Un étang assez grand avait été creusé et les terres, rejetées au centre, formaient une butte implantée d’arbres. Etroitement cernée par un fourré que dominaient quelques grands pins de Weymouth, la pièce d’eau devenait, au fil du temps, un dangereux marais dont la vase liquide supportait des coussins de végétaux pourris où s’agrippaient des aulnes. Des îlots flottants, c’était assez rare ! Que de moments passés à observer la sauvagine. Mais aussi quel supplice pour cou, jambes et bras nus que ces myriades de moustiques.

Nous organisions plus que des incursions dans la jungle. Nous y campions dans les coins qui nous avaient intéressés lors de randonnées. Quittant l’agglomération, nous traversions d’abord un bois agréable certes mais ordinaire. Au fil de notre avance, les horizons se dévoilaient vers le but. Venait le Val d’Osny, les eaux cristallines du ruisseau que nous passions en équilibre sur les pierres puis, sans transition, derrière les vestiges de sa clôture, « la Forêt ».

Au lieu choisi, les sacs tombaient dans la fougère, la petite tente s’intégrait à la végétation. Ah ! Ces veillées de broussards autour du feu, avec passages de bécasses sur ciel étoilé, les derniers chants de passereaux que relayaient les nocturnes. Et la nuit, sur nos litières de fougères ou bruyères I’attention aiguisée épiant le moindre friselis. Venait le réveil, les senteurs fraîches, la symphonie des ailés et ce broquart intrigué qui trottait 10 mètres, s’arrêtait puis repartait sans se presser.

Nous ne faisions pas que goûter les charmes de ce paradis perdu. Nous veillons sur lui : que d’incendies étouffés près du chemin de fer semeur d’escarbilles.

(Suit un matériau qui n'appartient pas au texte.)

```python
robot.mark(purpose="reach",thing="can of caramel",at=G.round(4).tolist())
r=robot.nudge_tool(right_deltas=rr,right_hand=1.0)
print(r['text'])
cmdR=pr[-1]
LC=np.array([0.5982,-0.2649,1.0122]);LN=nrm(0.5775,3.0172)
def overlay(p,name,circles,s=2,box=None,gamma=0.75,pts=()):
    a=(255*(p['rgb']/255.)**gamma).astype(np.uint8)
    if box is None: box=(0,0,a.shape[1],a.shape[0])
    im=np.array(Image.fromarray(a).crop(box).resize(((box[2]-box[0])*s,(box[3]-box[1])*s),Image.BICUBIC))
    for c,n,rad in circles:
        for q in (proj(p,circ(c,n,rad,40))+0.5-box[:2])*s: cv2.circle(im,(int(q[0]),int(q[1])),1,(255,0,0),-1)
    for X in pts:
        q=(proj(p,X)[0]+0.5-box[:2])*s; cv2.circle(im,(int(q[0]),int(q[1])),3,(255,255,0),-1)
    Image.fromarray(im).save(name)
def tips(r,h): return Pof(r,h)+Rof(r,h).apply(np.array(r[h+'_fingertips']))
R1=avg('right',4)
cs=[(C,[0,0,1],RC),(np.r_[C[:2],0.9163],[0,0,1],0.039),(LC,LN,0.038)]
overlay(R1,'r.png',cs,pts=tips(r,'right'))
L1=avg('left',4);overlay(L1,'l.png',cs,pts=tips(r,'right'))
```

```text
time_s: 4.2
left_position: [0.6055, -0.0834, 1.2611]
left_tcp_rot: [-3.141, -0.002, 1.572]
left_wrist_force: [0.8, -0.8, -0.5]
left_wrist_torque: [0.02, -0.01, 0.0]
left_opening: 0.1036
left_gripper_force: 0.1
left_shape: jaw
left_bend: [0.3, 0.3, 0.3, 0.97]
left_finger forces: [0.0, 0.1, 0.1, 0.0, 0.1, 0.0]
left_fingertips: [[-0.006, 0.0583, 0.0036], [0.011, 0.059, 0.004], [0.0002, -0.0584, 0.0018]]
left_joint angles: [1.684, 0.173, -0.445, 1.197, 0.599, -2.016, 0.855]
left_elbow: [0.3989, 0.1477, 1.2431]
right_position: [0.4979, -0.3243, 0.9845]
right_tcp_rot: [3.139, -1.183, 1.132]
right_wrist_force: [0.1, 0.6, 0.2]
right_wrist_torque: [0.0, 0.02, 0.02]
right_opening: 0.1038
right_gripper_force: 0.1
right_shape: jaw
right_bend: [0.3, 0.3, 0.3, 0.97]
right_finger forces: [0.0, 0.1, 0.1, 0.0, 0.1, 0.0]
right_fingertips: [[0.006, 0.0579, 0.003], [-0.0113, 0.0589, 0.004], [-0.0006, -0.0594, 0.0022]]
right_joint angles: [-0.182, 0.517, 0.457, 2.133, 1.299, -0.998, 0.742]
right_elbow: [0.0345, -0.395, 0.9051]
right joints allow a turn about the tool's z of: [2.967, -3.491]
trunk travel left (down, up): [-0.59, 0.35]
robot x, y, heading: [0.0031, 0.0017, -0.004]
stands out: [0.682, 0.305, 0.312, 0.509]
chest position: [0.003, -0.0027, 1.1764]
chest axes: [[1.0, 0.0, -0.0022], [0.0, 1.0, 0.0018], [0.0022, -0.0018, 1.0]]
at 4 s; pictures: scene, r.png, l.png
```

Ces aventures enchantées se poursuivaient lorsqu’au début de 1946 vint la catastrophe. Le Domaine, vendu, fut mis en coupe réglée. Année après année, des milliers d’arbres prirent le chemin d’une gare proche. Nous en étions malades. En 1951 le Roi de la Sylve, le « Chêne Madame ». fut abattu. Tout disparaissait même les souches. A l’époque, les fûts sains étaient taillés à la cognée jusque dans le sol. La forêt primitive s’effaçait.

Des quartiers résidentiels s’implantèrent.